Брат Каина - Авель
Шрифт:
После возвращения из Воронежа еще какое-то время Авель продолжал получать письма от брата, но потом все прекратилось. А почтальон с трудом волочил по заснеженной улице сшитую из синей клеенки сумку, доверху набитую бумагами, как черновиками, беспрестанно поправлял козырек на фуражке, которая съезжала на глаза, останавливался, чтобы перекурить. От почтальона шел пар. Или дым?
Авель отходил от окна все дальше и дальше, прятался в самой глубине комнаты, хотя бы и ложился на кровать, над которой висели часы, слушал, как в трубах шумит кипяток, а в мусоропроводе воет прорвавшийся через оторванные еще во время войны взрывом отдушины ветер. Сквозняк. Часы шли, значит, мать завела их, включила радио, пустила воду из крана, зажгла свет в коридоре и на лестничной площадке, вынесла во двор ведро с картофельными очистками, поздоровалась с почтальоном, который развел руками в ответ: "А вам сегодня ничего нет",- предложил затянуться, мать отказалась, поблагодарила, вернулась домой.
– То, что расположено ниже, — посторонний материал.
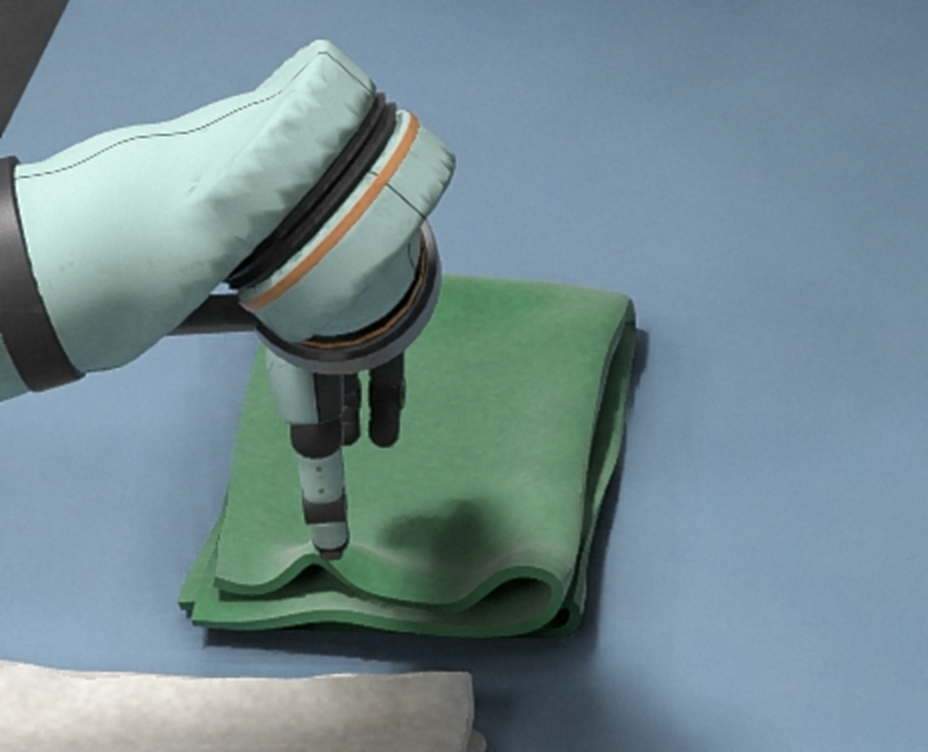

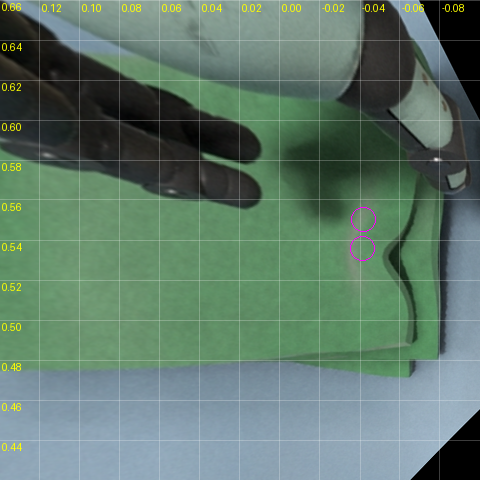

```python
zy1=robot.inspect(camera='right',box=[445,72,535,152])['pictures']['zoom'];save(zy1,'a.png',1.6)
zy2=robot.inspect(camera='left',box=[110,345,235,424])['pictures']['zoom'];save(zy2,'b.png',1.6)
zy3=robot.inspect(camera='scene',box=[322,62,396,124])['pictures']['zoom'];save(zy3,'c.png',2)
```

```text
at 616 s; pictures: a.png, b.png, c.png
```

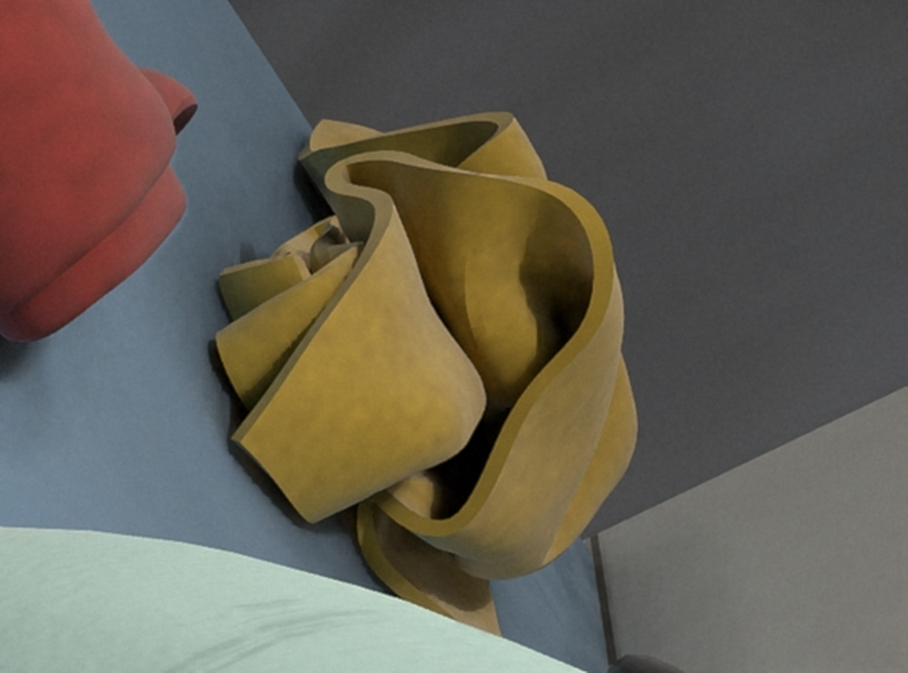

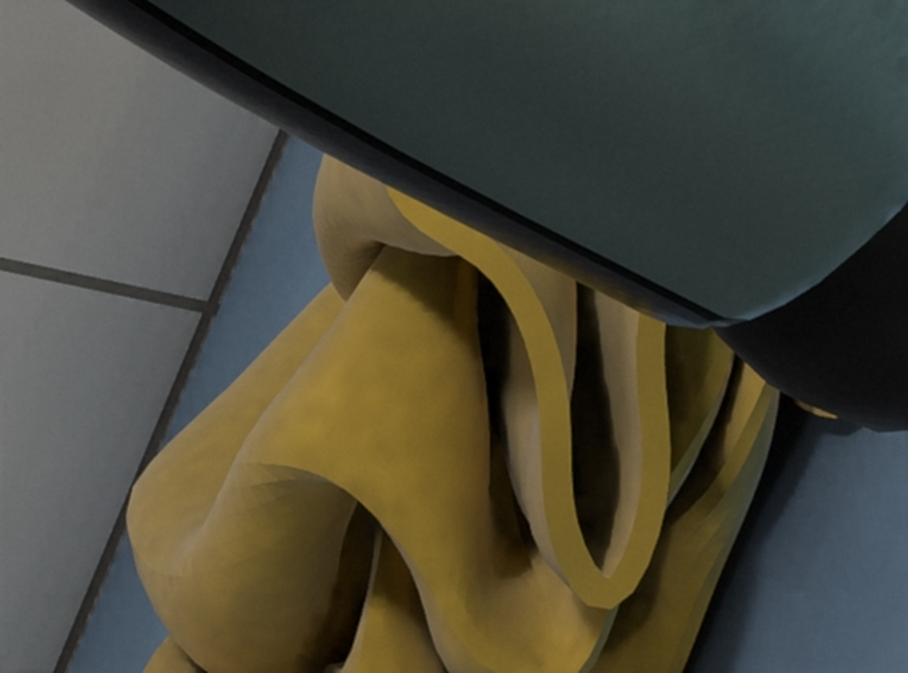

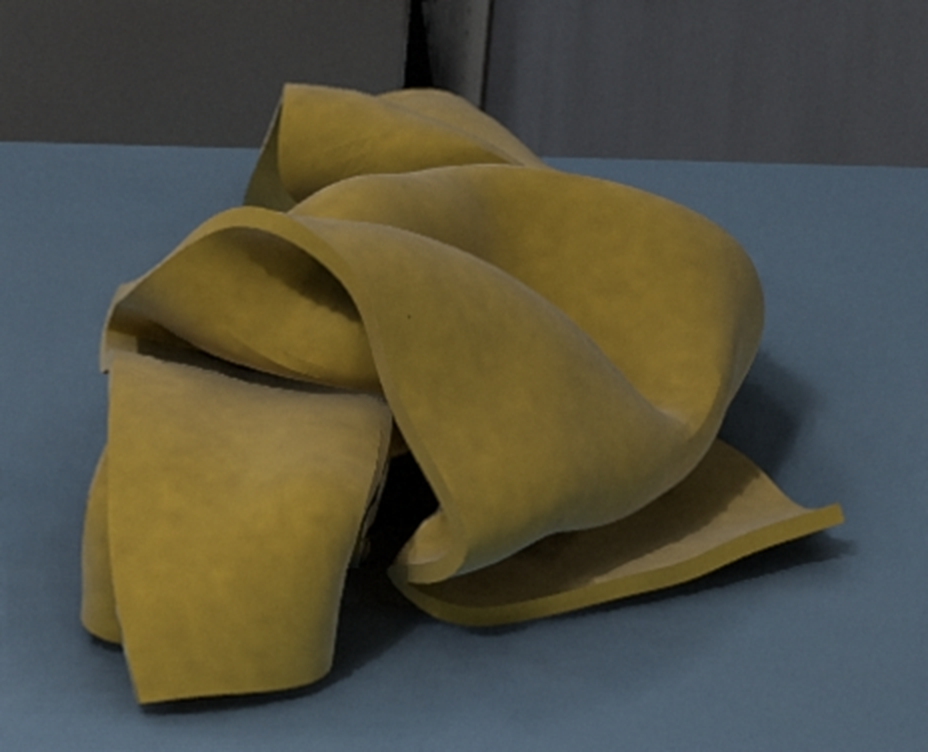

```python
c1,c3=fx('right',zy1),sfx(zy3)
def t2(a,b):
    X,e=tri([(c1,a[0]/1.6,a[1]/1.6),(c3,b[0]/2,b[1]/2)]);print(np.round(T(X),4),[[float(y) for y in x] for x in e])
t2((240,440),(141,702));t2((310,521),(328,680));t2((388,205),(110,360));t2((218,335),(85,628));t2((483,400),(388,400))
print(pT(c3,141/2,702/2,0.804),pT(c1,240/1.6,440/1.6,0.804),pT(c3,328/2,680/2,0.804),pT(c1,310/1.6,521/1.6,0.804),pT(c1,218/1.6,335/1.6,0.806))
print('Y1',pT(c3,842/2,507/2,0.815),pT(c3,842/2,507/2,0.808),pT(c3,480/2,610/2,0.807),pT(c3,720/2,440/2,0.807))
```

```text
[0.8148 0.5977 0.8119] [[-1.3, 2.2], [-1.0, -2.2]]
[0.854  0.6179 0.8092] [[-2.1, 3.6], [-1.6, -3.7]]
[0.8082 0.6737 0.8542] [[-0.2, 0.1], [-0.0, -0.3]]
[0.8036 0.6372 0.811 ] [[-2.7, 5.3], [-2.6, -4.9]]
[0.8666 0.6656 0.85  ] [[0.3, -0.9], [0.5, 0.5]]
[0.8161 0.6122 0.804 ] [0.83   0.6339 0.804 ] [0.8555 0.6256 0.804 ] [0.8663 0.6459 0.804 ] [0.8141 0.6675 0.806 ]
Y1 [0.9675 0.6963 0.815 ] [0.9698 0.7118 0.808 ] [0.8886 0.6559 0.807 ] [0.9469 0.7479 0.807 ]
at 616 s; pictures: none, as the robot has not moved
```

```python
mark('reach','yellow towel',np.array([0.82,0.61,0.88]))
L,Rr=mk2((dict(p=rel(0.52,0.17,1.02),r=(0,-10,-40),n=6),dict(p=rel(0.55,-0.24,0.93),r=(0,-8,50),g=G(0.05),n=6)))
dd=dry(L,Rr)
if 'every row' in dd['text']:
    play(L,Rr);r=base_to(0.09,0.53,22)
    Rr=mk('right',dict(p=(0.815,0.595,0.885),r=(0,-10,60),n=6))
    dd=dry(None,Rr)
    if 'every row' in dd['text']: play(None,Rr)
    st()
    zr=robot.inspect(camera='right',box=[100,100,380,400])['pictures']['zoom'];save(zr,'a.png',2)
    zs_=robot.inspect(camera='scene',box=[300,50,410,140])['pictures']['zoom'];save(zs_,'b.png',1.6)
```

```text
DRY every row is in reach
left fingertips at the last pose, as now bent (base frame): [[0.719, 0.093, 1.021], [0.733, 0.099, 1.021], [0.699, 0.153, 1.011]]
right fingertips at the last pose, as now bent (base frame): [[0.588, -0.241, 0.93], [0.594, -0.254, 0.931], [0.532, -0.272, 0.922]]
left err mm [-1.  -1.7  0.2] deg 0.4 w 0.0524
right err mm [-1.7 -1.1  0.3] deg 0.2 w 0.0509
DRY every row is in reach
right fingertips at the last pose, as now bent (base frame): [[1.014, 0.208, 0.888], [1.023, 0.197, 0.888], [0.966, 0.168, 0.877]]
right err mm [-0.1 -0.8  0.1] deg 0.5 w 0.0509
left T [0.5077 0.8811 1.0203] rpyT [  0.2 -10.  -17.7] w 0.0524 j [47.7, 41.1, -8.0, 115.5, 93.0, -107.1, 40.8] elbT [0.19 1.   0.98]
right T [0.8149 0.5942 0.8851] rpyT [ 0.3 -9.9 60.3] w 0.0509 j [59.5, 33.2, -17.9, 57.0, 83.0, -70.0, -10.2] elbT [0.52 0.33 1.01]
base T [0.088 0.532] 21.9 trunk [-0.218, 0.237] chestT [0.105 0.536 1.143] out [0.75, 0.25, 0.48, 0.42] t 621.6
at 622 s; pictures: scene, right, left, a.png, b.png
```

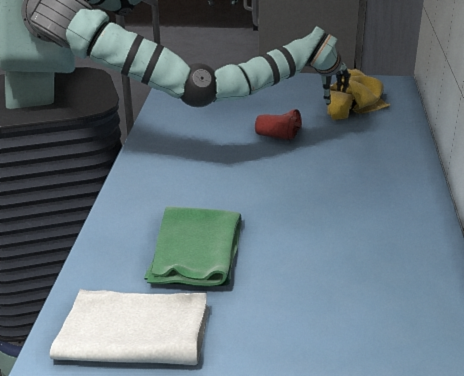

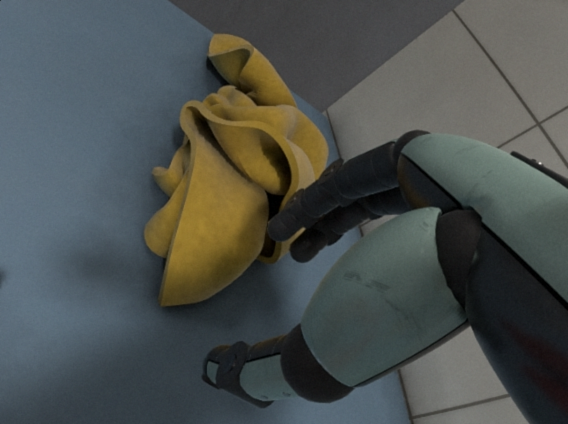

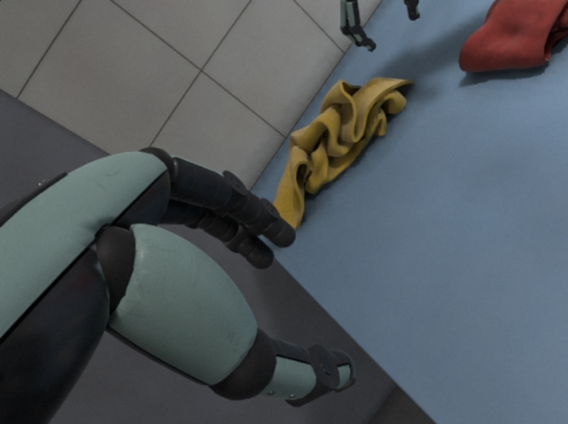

Мать была верующим человеком, она веровала во Святую Троицу и во Святое Воскресение Христово. Еще она была уверена в том, что невинные души расстрелянных мирных жителей вопиют к Богу, и нет им числа, и напоминают они кишащее людское море. "Окиян". Об этом ей, кажется, рассказывал отец, тот самый, который в 1939 году участвовал в велопробеге по маршруту Судак Феодосия. Рассказывал тайно, шепотом, прикровенно.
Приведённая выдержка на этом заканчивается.